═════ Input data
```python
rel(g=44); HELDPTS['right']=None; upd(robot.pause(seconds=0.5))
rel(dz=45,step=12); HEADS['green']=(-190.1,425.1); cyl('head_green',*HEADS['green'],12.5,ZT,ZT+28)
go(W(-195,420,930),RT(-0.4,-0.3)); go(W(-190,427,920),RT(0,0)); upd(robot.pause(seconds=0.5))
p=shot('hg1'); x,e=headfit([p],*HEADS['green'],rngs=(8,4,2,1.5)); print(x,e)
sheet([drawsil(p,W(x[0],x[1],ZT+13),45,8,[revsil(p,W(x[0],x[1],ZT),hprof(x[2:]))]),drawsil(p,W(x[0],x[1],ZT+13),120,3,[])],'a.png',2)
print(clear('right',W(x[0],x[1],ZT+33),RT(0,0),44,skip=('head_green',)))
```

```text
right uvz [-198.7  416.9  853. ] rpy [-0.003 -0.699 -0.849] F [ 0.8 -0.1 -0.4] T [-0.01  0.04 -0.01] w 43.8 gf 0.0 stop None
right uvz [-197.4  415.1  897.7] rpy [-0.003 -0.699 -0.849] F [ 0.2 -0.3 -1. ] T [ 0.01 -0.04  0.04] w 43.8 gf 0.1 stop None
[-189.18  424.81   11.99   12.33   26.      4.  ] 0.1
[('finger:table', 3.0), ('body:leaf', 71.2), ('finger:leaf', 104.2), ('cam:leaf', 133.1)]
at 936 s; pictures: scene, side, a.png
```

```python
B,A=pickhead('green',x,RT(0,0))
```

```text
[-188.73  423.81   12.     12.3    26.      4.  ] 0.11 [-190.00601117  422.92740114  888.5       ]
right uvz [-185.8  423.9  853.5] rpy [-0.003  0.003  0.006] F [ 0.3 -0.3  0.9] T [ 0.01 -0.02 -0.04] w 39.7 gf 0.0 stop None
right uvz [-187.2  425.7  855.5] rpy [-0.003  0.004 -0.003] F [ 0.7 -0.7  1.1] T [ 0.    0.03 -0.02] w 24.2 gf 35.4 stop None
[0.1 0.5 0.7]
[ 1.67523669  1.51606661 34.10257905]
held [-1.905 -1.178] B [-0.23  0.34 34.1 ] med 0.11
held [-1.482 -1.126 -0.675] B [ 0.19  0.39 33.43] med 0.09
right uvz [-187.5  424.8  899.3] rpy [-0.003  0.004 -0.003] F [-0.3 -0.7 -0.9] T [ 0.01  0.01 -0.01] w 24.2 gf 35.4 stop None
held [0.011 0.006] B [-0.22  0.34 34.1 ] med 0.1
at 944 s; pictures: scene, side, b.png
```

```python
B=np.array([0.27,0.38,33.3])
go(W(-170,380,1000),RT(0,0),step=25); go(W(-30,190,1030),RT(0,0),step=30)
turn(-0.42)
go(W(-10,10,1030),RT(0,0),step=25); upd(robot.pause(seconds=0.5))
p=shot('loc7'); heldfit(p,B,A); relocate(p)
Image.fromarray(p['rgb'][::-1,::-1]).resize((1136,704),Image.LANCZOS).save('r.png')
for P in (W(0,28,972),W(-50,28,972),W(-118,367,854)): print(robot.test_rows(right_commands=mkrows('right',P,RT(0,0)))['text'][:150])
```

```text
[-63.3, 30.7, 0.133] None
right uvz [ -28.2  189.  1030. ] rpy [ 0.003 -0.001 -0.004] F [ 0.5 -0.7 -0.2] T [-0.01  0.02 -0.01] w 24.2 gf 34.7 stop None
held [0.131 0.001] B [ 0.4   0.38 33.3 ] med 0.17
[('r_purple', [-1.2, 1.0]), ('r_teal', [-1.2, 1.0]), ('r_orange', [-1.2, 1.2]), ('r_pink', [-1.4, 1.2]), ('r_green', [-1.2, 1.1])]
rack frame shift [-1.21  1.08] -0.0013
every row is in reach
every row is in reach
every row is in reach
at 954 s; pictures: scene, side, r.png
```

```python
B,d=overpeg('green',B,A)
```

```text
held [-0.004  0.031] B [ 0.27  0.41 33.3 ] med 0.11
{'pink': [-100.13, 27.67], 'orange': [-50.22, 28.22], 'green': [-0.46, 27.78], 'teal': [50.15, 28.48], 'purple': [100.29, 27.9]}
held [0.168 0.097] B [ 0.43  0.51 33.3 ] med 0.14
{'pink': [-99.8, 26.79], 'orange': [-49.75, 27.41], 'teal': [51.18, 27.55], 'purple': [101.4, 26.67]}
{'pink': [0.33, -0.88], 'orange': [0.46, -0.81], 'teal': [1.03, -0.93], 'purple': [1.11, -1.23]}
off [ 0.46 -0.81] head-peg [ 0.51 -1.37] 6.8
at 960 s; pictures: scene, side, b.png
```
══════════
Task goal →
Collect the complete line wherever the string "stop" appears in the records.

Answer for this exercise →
right uvz [-198.7  416.9  853. ] rpy [-0.003 -0.699 -0.849] F [ 0.8 -0.1 -0.4] T [-0.01  0.04 -0.01] w 43.8 gf 0.0 stop None
right uvz [-197.4  415.1  897.7] rpy [-0.003 -0.699 -0.849] F [ 0.2 -0.3 -1. ] T [ 0.01 -0.04  0.04] w 43.8 gf 0.1 stop None
right uvz [-185.8  423.9  853.5] rpy [-0.003  0.003  0.006] F [ 0.3 -0.3  0.9] T [ 0.01 -0.02 -0.04] w 39.7 gf 0.0 stop None
right uvz [-187.2  425.7  855.5] rpy [-0.003  0.004 -0.003] F [ 0.7 -0.7  1.1] T [ 0.    0.03 -0.02] w 24.2 gf 35.4 stop None
right uvz [-187.5  424.8  899.3] rpy [-0.003  0.004 -0.003] F [-0.3 -0.7 -0.9] T [ 0.01  0.01 -0.01] w 24.2 gf 35.4 stop None
right uvz [ -28.2  189.  1030. ] rpy [ 0.003 -0.001 -0.004] F [ 0.5 -0.7 -0.2] T [-0.01  0.02 -0.01] w 24.2 gf 34.7 stop None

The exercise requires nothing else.